Infectious diseases have long been regarded as diseases of the South and chronic diseases as those of the North. With the globalization of exposures, climate change, and improvement in the control of transmissible diseases, these frontiers are becoming somewhat blurred.
With the lengthening of life-expectancy of HIV positive patients, linked to the use of effective anti-retroviral therapy, and the accompanying aging of the HIV positive populations, cancer became a noticeable cause of serious morbidity and mortality in the North. Studies in the South are still limited despite the fact that two-thirds of the world HIV positive population lives in sub-Saharan Africa.

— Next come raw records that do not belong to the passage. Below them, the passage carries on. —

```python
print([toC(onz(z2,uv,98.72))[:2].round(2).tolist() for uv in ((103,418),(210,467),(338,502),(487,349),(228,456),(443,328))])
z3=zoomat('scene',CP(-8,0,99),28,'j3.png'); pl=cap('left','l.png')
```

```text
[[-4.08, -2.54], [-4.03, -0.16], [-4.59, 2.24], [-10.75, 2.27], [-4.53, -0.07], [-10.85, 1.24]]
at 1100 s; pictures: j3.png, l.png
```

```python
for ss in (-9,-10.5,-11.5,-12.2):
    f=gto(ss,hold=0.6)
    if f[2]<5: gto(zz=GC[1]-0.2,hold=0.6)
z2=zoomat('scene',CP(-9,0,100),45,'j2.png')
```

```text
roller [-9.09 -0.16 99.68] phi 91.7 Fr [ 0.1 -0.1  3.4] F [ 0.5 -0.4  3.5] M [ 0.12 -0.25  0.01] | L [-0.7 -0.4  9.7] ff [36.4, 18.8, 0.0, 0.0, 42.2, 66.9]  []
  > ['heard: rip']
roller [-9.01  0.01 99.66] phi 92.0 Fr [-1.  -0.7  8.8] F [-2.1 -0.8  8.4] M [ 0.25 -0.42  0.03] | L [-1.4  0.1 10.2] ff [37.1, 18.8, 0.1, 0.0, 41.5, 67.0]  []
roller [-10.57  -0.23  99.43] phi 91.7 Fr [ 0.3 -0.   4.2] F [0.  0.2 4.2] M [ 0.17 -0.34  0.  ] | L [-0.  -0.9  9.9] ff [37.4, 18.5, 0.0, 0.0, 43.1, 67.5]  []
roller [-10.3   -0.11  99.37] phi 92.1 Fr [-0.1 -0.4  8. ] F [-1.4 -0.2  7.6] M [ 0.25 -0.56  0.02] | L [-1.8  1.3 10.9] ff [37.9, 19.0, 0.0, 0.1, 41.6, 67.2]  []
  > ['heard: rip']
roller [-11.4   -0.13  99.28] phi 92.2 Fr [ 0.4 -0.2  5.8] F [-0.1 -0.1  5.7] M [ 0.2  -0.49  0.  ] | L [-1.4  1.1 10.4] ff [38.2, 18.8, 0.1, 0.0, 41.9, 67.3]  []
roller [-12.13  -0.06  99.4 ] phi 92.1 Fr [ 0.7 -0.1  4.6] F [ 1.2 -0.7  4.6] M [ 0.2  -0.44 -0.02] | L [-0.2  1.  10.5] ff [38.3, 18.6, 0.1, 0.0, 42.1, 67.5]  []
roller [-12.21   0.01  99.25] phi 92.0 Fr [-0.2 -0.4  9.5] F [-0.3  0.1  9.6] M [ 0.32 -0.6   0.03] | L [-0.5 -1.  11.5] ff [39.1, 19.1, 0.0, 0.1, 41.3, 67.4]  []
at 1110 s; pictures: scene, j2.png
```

Comparing results of studies on HIV and cancer from the South and the North, a pattern emerges. For Kaposi's sarcoma, non-Hodgkin lymphoma and cervical cancer, the association with HIV positivity, albeit remaining strong is weaker than the one found in the North. For non-AIDS classifying cancers, the directions of the associations are the same as in the North but detailed comparison of their magnitude is prevented by the paucity of data.
Potential explanations for these results include different background rates of the cancers in the South and the North (weaker association with higher background rates), as well as more frequent competing causes of death and later or missed diagnosis of cancer in the South. We propose a common physiopathological mechanism based on the role of immunity or lack thereof in cancer occurrence. The most likely candidate for this impaired immune background is the role in the South of infectious and tropical diseases. We thus suggest to investigate the association between a wide panel of biological agents and cancers, with evaluation of interaction with other carcinogenic behavioral and environmental exposures. This can only be done through a concerted effort of South and North epidemiologists, clinicians and biologists with complementary expertise.